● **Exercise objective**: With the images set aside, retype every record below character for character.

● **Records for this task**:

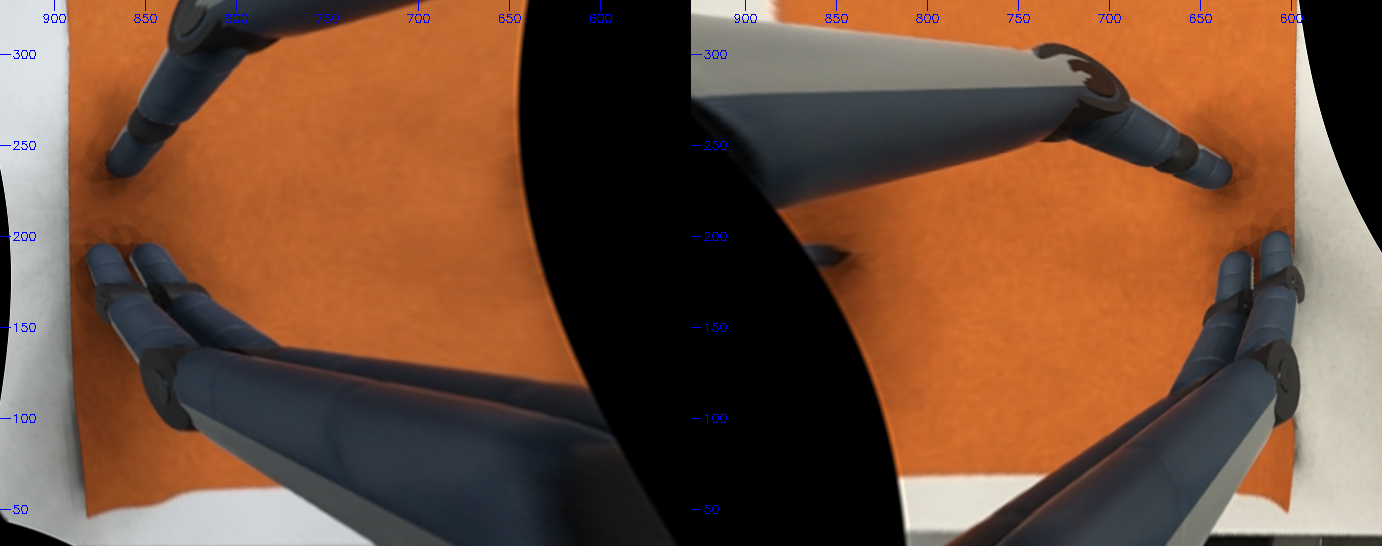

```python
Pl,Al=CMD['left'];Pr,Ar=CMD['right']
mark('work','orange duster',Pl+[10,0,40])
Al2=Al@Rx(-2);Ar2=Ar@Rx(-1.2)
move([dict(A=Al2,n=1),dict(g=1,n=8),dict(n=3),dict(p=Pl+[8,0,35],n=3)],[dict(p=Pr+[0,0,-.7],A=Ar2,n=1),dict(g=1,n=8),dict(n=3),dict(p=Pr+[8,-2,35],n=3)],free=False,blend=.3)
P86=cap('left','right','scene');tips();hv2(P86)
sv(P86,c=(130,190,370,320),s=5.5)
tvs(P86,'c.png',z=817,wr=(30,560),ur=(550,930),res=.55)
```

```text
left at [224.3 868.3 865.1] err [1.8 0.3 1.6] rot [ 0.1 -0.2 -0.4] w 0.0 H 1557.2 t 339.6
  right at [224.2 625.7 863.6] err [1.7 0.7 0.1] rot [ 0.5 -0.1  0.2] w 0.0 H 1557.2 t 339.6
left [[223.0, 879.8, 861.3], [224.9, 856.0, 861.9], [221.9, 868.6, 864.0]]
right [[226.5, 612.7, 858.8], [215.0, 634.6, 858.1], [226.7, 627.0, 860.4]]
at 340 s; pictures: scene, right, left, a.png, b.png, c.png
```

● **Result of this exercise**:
```python
Pl,Al=CMD['left'];Pr,Ar=CMD['right']
mark('work','orange duster',Pl+[10,0,40])
Al2=Al@Rx(-2);Ar2=Ar@Rx(-1.2)
move([dict(A=Al2,n=1),dict(g=1,n=8),dict(n=3),dict(p=Pl+[8,0,35],n=3)],[dict(p=Pr+[0,0,-.7],A=Ar2,n=1),dict(g=1,n=8),dict(n=3),dict(p=Pr+[8,-2,35],n=3)],free=False,blend=.3)
P86=cap('left','right','scene');tips();hv2(P86)
sv(P86,c=(130,190,370,320),s=5.5)
tvs(P86,'c.png',z=817,wr=(30,560),ur=(550,930),res=.55)
```

```text
left at [224.3 868.3 865.1] err [1.8 0.3 1.6] rot [ 0.1 -0.2 -0.4] w 0.0 H 1557.2 t 339.6
  right at [224.2 625.7 863.6] err [1.7 0.7 0.1] rot [ 0.5 -0.1  0.2] w 0.0 H 1557.2 t 339.6
left [[223.0, 879.8, 861.3], [224.9, 856.0, 861.9], [221.9, 868.6, 864.0]]
right [[226.5, 612.7, 858.8], [215.0, 634.6, 858.1], [226.7, 627.0, 860.4]]
at 340 s; pictures: scene, right, left, a.png, b.png, c.png
```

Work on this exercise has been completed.